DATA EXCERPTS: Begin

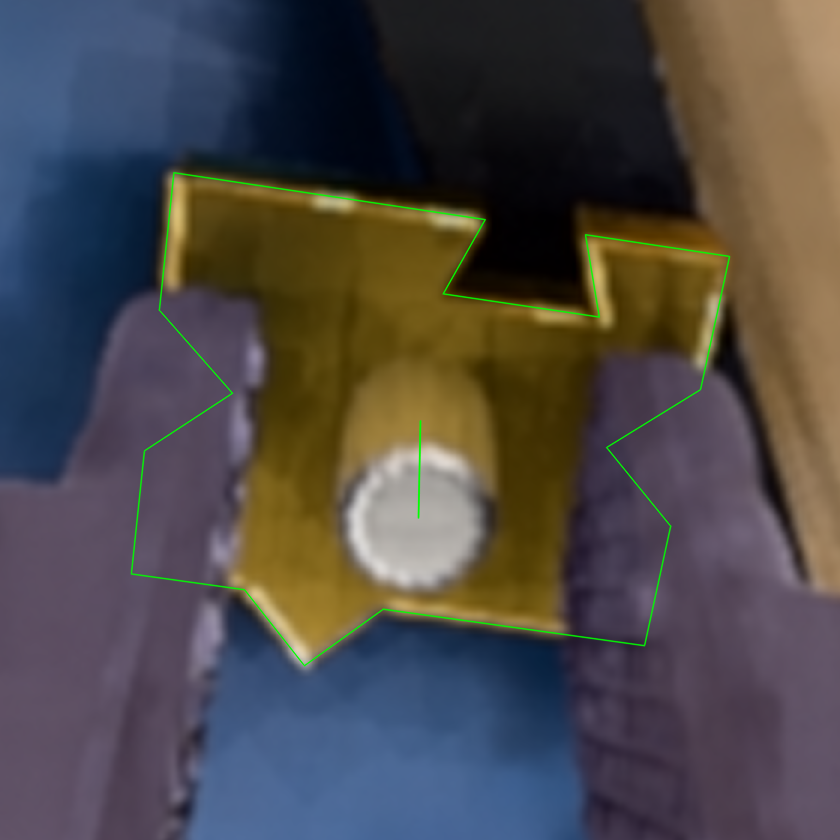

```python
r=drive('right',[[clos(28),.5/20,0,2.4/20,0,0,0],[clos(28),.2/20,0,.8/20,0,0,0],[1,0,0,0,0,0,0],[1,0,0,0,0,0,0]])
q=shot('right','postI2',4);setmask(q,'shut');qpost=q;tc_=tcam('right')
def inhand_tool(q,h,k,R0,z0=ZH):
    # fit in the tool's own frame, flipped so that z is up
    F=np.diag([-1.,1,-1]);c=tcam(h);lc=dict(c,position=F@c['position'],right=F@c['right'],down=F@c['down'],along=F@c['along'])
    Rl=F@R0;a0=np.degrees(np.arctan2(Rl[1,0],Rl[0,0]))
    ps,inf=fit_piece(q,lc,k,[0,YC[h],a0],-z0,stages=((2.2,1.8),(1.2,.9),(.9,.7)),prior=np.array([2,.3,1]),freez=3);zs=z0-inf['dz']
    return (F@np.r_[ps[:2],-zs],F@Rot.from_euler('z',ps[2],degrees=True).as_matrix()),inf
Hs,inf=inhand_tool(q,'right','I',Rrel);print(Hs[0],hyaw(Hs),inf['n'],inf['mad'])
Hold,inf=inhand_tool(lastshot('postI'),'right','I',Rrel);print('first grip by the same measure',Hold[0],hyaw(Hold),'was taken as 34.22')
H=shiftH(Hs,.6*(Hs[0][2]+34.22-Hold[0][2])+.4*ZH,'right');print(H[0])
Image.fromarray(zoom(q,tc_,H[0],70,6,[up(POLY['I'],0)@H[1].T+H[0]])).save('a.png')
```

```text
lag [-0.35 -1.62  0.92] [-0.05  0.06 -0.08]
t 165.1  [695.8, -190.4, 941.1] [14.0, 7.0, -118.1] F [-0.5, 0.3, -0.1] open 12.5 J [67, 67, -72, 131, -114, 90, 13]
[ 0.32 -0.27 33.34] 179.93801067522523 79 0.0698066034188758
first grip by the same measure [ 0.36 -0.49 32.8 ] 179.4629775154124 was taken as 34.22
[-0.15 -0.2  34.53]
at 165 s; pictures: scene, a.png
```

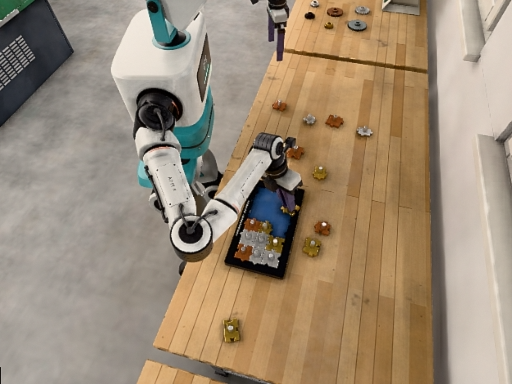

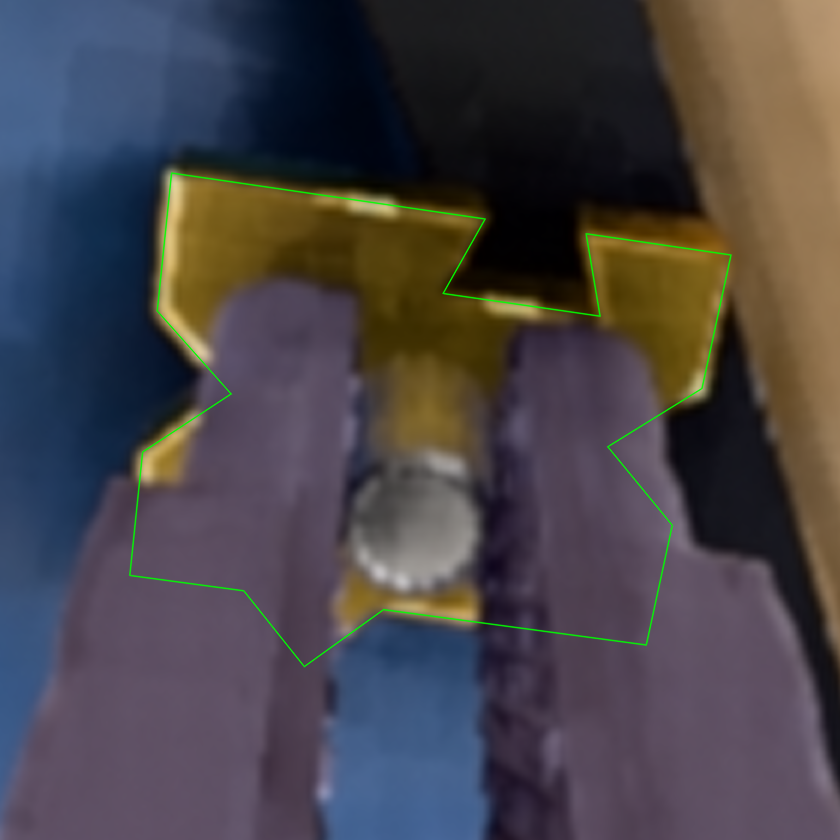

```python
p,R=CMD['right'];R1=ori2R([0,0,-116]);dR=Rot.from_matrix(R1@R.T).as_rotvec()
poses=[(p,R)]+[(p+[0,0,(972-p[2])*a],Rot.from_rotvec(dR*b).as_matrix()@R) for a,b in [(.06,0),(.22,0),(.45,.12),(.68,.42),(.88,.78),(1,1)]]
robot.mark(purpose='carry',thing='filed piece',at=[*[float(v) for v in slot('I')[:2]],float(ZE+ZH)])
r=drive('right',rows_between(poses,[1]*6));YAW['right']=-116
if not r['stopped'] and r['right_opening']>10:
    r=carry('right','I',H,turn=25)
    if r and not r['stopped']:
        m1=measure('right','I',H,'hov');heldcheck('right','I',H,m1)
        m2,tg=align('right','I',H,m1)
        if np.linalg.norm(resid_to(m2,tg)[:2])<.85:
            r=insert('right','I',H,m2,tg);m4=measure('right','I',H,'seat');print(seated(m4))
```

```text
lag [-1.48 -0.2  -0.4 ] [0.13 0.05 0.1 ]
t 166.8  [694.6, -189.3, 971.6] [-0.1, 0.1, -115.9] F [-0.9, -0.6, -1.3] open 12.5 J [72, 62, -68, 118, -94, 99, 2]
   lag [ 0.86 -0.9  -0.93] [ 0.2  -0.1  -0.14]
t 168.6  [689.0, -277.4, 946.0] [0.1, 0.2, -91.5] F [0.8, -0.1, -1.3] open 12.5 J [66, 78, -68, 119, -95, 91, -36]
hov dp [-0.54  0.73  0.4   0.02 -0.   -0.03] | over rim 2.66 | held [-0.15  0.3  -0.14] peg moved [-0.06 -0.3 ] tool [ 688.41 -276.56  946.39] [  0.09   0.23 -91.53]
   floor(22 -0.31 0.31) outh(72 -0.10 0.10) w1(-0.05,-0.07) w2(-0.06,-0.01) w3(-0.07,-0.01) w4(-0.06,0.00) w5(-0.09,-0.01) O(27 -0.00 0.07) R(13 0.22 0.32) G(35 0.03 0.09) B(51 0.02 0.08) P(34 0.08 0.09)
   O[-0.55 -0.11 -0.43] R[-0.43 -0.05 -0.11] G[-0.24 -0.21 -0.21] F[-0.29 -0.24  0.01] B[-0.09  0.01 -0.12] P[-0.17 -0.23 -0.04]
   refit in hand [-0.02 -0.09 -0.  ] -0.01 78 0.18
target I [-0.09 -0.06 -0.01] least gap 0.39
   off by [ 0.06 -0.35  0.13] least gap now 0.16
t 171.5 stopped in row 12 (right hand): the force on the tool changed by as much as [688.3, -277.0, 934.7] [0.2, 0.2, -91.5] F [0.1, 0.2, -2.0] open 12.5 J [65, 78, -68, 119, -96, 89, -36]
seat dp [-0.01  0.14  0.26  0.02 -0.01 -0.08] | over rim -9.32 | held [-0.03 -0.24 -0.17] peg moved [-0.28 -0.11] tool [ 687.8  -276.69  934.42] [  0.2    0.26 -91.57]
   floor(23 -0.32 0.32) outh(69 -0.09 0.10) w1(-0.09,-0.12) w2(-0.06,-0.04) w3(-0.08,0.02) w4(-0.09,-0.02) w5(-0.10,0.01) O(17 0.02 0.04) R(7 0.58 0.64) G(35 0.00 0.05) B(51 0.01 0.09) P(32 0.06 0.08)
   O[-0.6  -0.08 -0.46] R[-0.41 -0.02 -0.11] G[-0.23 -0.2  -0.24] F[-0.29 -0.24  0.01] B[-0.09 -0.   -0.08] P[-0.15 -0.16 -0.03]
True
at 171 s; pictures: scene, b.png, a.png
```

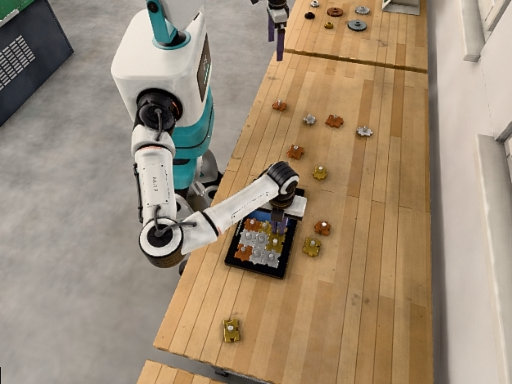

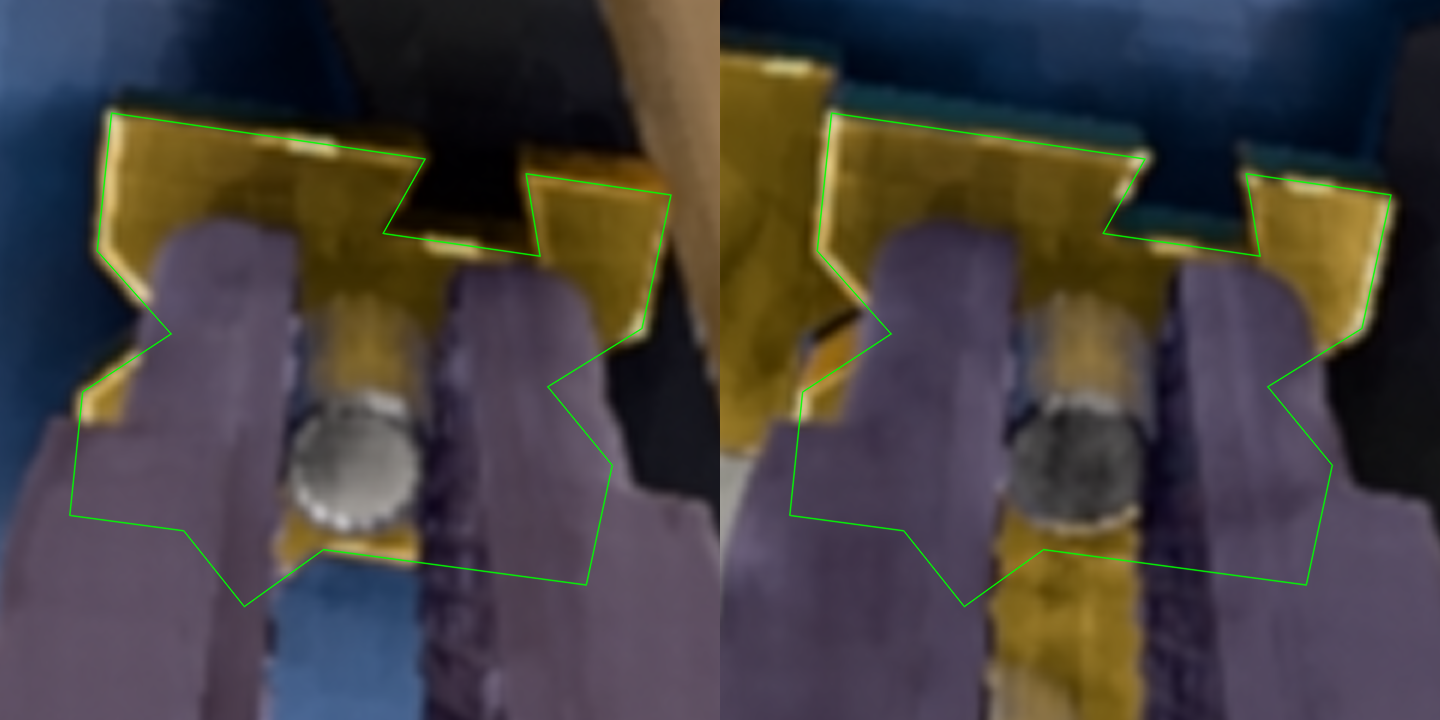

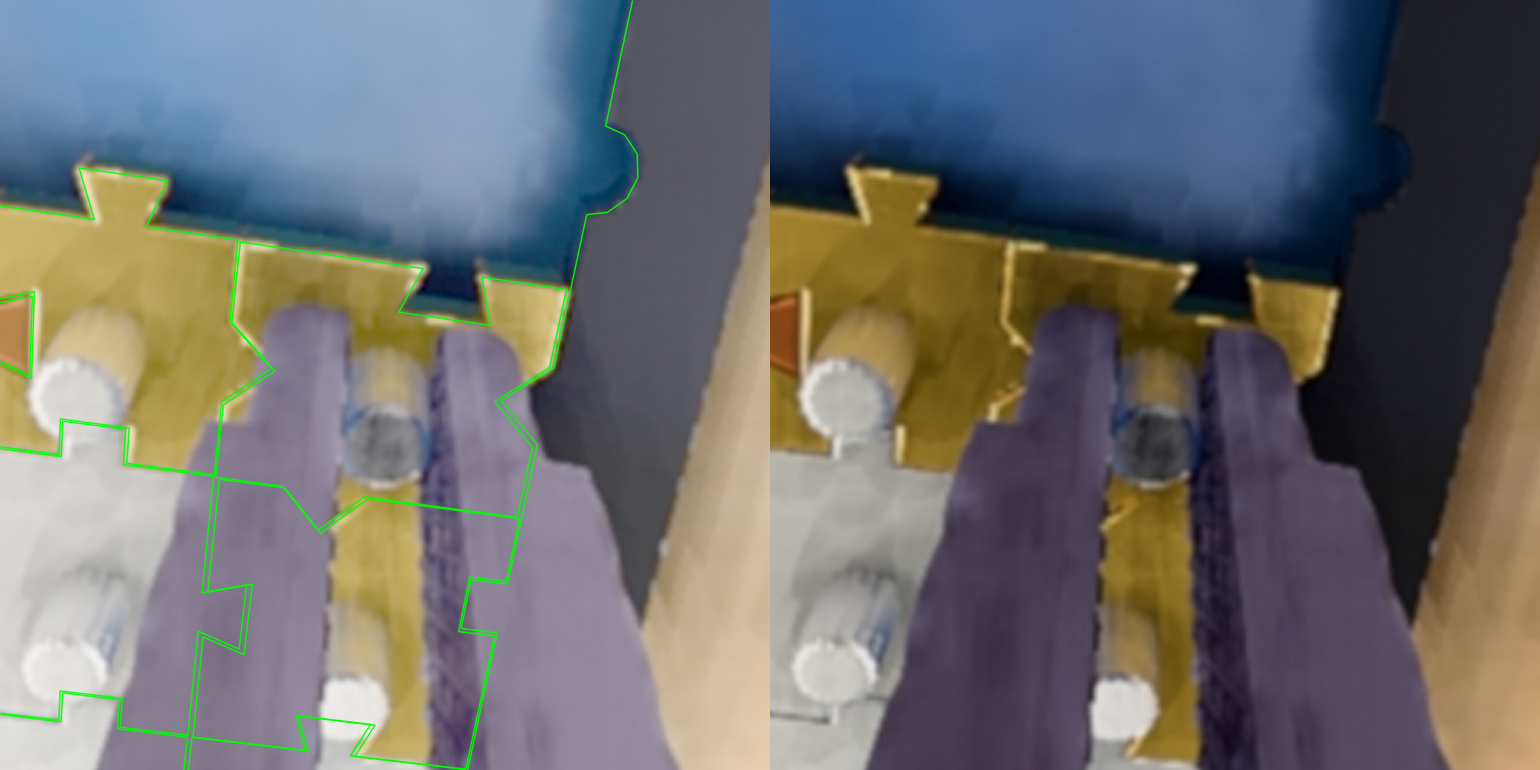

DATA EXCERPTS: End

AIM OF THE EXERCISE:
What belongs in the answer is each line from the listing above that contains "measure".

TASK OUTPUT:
Hold,inf=inhand_tool(lastshot('postI'),'right','I',Rrel);print('first grip by the same measure',Hold[0],hyaw(Hold),'was taken as 34.22')
first grip by the same measure [ 0.36 -0.49 32.8 ] 179.4629775154124 was taken as 34.22
        m1=measure('right','I',H,'hov');heldcheck('right','I',H,m1)
            r=insert('right','I',H,m2,tg);m4=measure('right','I',H,'seat');print(seated(m4))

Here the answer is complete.